In the gospel of Luke, chapter 21, Luke writes about that same for the benefit of the gentiles who may have not known about the abomination of desolation,
Luke 21:20
When you see Jerusalem being surrounded by armies, you will know that its desolation is near.
The tribulation of the destruction of Jerusalem is in verse 13-28 and speaks of the horror of the downfall of Jerusalem which took place.
Now Jesus turns to the second question: “What will be the signs of His coming and of the end of the age?”
He says, “There are going to like they are very close together for a while.” They thought of this being one question, but there is the imminence of the destruction of Jerusalem and there is the hope of the second coming and they are not the same events. And Jesus looks out into the future, verse 29-30:
“Immediately after the distress of those days
“‘the sun will be darkened, and the moon will not give its light; the stars will fall from the sky, and the heavenly bodies will be shaken.’
“Then will appear the sign of the Son of Man in heaven. And then all the peoples of the earth will mourn when they see the Son of Man coming on the clouds of heaven, with power and great glory.
Two events as if they were close in time and he himself said he did not know when it would take place.
It’s like looking at two mountain peaks. In a great distance. If you’re driving to the Rockies, for a while it looks like two mountains are just next to each other, but the closer you get to the first one, the more evident it is that second remains at some distance.
Jesus words are to encourage us to live lives of faith and of hope.

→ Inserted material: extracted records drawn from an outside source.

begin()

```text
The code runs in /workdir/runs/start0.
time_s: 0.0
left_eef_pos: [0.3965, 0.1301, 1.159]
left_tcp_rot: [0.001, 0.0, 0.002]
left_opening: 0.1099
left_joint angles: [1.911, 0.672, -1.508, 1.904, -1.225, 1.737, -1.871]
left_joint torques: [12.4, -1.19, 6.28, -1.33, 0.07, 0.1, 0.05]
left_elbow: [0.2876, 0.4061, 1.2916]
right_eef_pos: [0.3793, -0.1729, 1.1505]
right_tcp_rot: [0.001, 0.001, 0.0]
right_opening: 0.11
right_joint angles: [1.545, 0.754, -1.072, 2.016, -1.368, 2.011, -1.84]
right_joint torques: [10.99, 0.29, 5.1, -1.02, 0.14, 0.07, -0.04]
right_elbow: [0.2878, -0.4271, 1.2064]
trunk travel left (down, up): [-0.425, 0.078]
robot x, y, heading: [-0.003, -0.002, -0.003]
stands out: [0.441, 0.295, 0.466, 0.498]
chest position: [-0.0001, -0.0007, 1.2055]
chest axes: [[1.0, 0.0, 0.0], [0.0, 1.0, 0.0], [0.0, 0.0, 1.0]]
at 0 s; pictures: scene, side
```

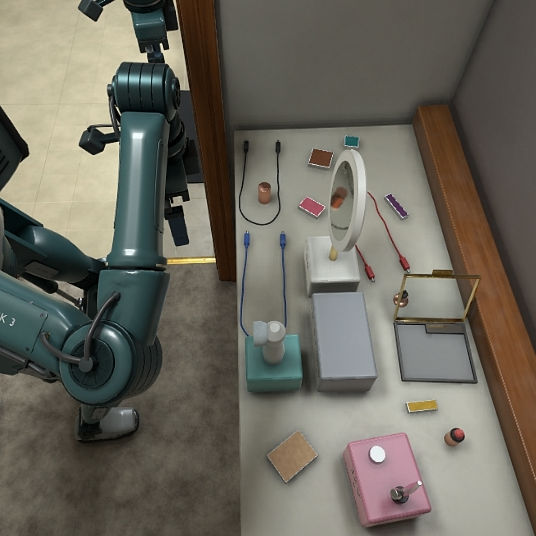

There are three ideas that converge throughout the New Testament when we think of the second coming of Christ, Paul and others:
1. Christ’s return is certain.
2. The TIME of Christ’s return is UNCERTAIN
3. THEREFORE…. Live hopefully, Live righteously, Live Missionally.
The first is the certainty of Christ return
This is part of God program from the beginning, to redeem this world.
Mt. 24:36
“But about that day or hour no one knows, not even the angels in heaven, nor the Son, but only the Father.
This is not about a timetable, this is about hope.
Mt. 24:42
“Therefore keep watch, because you do not know on what day your Lord will come.
Mt. 24:44
So you also must be ready, because the Son of Man will come at an hour when you do not expect him.
In school the teacher usually begins the semester with a syllabus with lots of information. Then there’s the day of reckoning: test time. After test then the holidays.
C.S. Lewis, one of the greatest thinkers in Christendom, reflects:
For what comes is Judgement: happy are those whom it finds laboring in their vocations, whether they were merely going out to feed the pigs or laying good plans to deliver humanity a hundred years hence from some great evil.
The curtain has indeed now fallen. Those pigs will never in fact be fed, the great campaign against White Slavery or Governmental Tyranny will never in fact proceed to victory. No matter; you were at your post when the Inspection came.
“The term is over: the holidays have begun. The dream is ended: this is the morning.” And as He spoke He no longer looked to them like a lion; but the things that began to happen after that were so great and beautiful that I cannot write them.
And for us this is the end of all stories, and we can most truly say they all lived happily ever after. But for them it was only the beginning of the real story.
All their life in this world and all their adventures in Narnia had only been the cover and the title page: now at last they were beginning Chapter One of the Great Story which no one on earth has read: which goes on forever: in which every chapter is better than the one before.
My friends, the time is coming when hope will be realized. The cross, the resurrection and the return of Christ will make all things new for you and for me. This is our hope.